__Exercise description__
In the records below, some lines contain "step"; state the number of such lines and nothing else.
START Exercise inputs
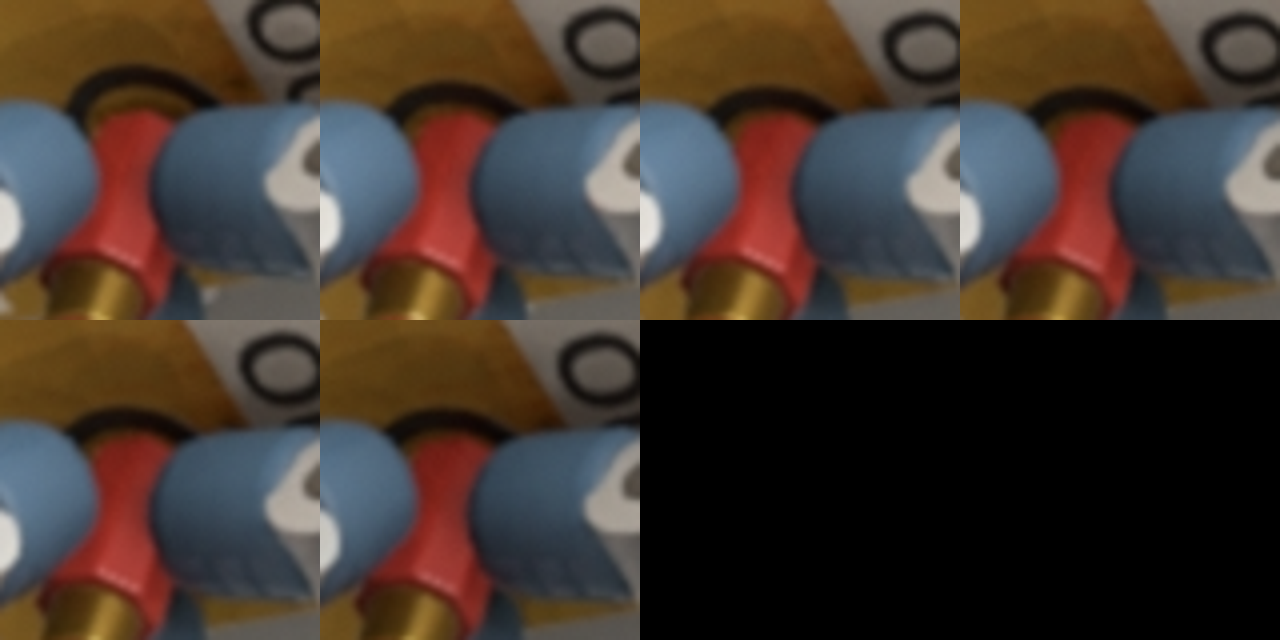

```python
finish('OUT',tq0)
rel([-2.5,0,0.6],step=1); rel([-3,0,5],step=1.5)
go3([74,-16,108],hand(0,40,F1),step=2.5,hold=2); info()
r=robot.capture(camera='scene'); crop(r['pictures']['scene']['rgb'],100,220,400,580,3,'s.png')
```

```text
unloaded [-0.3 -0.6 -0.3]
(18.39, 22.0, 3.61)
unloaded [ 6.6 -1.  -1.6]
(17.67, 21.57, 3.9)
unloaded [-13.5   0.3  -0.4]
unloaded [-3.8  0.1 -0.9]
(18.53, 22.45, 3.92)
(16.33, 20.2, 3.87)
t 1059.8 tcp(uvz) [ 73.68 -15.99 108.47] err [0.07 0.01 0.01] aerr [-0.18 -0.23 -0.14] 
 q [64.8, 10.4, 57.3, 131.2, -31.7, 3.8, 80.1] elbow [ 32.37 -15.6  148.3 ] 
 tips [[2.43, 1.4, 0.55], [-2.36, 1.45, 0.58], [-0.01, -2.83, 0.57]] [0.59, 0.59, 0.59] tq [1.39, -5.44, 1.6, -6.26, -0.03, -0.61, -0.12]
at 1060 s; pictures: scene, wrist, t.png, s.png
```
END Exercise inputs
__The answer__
2